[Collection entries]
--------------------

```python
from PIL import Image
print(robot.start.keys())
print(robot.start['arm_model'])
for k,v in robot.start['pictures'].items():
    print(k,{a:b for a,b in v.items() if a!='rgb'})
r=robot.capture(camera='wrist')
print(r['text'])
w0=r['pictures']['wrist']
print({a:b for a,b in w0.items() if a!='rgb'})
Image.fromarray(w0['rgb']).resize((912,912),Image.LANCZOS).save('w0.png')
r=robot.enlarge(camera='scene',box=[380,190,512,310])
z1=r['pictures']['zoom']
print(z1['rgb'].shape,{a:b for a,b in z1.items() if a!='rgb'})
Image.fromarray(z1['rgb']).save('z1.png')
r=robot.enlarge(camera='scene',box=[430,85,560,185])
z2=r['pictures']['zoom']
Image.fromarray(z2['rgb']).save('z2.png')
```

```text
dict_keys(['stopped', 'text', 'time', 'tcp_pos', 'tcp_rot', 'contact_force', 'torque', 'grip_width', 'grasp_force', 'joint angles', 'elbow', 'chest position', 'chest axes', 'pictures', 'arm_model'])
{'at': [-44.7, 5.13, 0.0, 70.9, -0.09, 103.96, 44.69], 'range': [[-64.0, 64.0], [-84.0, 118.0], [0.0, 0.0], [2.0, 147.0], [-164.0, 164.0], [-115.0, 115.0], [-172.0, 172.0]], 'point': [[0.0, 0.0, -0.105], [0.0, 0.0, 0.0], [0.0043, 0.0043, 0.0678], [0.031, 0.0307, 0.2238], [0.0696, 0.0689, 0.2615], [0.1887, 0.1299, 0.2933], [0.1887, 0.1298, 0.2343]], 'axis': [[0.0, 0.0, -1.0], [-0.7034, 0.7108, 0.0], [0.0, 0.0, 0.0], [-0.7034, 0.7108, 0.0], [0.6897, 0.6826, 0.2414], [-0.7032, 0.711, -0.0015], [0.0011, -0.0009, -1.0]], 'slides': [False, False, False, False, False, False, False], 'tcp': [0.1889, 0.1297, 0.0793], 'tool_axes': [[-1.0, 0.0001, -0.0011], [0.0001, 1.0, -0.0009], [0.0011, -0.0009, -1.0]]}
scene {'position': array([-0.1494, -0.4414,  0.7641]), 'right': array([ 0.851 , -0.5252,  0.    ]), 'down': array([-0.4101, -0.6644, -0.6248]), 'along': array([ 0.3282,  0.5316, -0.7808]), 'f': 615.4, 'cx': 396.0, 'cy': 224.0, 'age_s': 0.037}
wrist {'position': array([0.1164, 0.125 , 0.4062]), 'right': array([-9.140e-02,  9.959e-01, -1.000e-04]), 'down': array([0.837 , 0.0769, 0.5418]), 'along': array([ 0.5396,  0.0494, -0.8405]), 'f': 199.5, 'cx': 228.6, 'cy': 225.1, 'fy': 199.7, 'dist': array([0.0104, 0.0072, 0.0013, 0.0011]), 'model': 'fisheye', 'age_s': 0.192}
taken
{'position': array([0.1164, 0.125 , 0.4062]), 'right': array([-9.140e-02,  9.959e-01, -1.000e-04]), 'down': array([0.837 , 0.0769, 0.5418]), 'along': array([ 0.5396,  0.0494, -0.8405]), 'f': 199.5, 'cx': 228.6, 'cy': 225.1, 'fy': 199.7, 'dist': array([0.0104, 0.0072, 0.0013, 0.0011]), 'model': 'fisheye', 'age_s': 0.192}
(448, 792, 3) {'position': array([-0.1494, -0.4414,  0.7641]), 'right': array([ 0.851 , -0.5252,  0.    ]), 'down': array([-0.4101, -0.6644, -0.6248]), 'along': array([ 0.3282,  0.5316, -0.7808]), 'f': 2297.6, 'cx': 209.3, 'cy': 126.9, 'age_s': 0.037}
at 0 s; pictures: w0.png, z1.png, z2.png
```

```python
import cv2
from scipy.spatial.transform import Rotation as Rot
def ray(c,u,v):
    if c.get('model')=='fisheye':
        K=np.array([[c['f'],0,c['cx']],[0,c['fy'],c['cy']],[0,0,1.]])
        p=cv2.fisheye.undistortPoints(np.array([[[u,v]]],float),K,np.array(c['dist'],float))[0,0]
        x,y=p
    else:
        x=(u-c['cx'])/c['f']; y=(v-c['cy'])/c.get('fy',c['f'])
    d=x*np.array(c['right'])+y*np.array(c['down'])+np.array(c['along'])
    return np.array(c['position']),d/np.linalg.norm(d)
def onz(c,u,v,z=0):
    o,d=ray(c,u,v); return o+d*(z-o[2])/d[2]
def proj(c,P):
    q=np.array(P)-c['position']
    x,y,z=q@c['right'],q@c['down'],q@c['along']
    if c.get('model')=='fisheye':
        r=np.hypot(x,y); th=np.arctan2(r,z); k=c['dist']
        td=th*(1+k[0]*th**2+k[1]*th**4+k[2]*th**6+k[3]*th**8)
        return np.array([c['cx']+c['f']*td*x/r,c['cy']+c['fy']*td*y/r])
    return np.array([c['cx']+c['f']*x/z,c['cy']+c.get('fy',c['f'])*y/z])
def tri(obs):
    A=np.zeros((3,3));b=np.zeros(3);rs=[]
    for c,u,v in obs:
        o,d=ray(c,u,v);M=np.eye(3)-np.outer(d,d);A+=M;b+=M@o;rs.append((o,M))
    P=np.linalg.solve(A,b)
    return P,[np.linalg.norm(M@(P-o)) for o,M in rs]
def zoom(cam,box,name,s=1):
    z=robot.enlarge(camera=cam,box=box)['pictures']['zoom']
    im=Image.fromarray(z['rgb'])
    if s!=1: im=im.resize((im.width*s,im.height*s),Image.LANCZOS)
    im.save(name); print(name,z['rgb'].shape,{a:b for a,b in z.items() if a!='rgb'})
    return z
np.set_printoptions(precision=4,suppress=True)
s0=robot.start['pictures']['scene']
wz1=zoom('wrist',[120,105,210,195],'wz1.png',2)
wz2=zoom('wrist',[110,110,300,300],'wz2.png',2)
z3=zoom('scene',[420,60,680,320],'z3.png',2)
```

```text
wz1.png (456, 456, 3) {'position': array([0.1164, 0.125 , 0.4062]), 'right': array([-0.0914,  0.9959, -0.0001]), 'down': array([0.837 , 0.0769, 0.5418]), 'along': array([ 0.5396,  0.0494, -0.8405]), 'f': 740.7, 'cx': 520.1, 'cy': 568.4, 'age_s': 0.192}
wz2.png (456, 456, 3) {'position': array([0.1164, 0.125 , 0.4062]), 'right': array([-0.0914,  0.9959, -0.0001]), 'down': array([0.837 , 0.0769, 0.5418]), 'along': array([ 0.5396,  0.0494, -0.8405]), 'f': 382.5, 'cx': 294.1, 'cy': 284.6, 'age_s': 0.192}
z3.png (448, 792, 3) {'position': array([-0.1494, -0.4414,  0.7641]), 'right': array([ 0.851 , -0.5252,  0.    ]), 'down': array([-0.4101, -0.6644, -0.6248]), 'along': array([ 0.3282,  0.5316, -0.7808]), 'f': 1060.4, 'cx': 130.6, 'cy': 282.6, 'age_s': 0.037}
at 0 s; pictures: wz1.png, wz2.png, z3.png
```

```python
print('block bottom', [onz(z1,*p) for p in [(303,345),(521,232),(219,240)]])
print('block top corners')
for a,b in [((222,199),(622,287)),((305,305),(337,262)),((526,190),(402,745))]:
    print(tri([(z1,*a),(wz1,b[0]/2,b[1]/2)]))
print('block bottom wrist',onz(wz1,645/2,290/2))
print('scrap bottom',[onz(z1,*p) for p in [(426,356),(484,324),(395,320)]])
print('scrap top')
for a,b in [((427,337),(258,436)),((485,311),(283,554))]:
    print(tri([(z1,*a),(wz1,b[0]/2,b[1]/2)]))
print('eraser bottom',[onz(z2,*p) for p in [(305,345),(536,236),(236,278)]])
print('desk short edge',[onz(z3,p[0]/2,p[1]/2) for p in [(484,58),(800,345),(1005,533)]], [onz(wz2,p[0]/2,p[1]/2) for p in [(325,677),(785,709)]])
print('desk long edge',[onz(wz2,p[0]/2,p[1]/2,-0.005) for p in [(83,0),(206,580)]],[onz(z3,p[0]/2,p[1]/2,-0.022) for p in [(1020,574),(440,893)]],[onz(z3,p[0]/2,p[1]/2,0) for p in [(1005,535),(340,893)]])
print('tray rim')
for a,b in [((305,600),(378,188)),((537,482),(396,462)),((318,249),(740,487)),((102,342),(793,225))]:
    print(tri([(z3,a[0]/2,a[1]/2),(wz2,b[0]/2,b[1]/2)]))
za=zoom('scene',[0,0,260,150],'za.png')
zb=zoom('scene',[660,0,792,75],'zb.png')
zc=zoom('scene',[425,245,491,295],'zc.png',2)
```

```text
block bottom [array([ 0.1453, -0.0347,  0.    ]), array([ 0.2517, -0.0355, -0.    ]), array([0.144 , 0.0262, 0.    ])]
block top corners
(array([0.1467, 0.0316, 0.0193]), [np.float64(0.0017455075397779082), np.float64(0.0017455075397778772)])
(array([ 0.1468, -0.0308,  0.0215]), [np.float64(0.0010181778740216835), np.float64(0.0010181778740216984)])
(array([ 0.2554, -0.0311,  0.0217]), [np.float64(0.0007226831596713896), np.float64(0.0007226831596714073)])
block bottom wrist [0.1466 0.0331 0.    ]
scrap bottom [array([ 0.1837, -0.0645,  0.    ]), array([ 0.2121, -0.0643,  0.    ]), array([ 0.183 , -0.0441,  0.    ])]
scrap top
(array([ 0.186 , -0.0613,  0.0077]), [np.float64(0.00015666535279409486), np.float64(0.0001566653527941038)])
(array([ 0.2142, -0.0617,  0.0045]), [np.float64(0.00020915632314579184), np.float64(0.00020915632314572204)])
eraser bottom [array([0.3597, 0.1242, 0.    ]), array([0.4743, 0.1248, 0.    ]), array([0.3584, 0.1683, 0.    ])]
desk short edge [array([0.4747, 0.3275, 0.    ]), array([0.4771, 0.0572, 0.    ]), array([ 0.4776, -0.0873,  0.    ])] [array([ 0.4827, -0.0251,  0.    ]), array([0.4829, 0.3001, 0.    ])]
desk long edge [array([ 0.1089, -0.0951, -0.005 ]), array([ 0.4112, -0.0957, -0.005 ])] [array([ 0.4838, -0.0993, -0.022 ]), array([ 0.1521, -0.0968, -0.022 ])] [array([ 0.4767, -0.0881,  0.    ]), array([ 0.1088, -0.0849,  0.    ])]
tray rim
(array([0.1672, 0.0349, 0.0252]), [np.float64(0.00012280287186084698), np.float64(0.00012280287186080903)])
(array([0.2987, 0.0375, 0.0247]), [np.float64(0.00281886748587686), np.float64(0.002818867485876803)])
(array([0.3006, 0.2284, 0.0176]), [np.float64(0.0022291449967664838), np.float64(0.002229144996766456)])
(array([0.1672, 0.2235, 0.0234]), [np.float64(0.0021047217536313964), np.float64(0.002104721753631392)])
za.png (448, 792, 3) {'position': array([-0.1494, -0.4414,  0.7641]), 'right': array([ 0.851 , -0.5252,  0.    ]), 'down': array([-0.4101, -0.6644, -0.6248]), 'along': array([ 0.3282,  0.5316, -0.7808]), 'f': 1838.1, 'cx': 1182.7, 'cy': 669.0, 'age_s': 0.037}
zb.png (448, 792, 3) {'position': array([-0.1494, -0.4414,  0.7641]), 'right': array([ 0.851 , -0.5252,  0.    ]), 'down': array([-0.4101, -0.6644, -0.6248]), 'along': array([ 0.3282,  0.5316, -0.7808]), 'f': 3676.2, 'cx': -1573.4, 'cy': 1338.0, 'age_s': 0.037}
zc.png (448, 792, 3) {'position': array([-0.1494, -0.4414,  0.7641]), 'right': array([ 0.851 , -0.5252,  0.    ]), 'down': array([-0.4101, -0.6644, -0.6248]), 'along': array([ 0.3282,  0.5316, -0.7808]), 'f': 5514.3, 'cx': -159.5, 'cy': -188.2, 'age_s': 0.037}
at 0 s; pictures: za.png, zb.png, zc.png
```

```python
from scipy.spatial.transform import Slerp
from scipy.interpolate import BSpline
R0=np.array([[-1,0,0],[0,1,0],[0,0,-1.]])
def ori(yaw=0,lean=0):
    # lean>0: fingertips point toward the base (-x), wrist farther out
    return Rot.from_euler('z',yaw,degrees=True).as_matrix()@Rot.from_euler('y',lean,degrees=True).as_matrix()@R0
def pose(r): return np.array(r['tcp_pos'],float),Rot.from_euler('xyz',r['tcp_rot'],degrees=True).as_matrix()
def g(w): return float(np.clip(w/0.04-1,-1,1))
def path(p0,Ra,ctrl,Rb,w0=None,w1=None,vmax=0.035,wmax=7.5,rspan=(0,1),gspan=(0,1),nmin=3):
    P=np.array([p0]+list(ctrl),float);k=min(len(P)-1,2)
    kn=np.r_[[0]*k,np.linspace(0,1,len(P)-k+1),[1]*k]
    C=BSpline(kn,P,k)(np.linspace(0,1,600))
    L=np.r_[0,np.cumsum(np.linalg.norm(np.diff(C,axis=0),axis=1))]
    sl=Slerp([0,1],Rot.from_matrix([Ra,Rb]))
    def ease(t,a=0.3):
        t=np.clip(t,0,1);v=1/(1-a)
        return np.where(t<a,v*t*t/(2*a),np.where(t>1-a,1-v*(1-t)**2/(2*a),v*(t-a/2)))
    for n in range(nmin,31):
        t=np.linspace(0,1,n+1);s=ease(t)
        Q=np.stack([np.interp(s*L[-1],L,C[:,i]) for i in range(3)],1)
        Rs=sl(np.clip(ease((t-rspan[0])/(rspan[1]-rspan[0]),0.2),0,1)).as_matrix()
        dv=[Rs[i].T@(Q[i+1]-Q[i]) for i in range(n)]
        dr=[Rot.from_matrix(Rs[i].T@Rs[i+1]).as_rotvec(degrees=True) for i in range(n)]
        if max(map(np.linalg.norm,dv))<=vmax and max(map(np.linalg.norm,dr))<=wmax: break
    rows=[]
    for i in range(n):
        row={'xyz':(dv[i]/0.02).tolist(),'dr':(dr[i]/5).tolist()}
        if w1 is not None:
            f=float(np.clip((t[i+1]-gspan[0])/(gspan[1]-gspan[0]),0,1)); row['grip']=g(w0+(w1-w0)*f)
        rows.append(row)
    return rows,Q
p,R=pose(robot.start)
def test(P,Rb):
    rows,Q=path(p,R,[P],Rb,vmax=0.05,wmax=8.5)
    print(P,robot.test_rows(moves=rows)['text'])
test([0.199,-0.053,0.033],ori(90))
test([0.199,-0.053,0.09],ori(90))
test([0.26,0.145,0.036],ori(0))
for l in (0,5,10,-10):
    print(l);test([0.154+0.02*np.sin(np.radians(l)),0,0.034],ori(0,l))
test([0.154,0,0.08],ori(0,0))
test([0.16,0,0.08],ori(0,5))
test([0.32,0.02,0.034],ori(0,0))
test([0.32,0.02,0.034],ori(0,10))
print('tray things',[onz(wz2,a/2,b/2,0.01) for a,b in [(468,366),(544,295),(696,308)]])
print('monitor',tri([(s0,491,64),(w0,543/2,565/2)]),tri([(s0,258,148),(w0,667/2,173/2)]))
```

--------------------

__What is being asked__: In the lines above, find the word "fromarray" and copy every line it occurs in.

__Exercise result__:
Image.fromarray(w0['rgb']).resize((912,912),Image.LANCZOS).save('w0.png')
Image.fromarray(z1['rgb']).save('z1.png')
Image.fromarray(z2['rgb']).save('z2.png')
    im=Image.fromarray(z['rgb'])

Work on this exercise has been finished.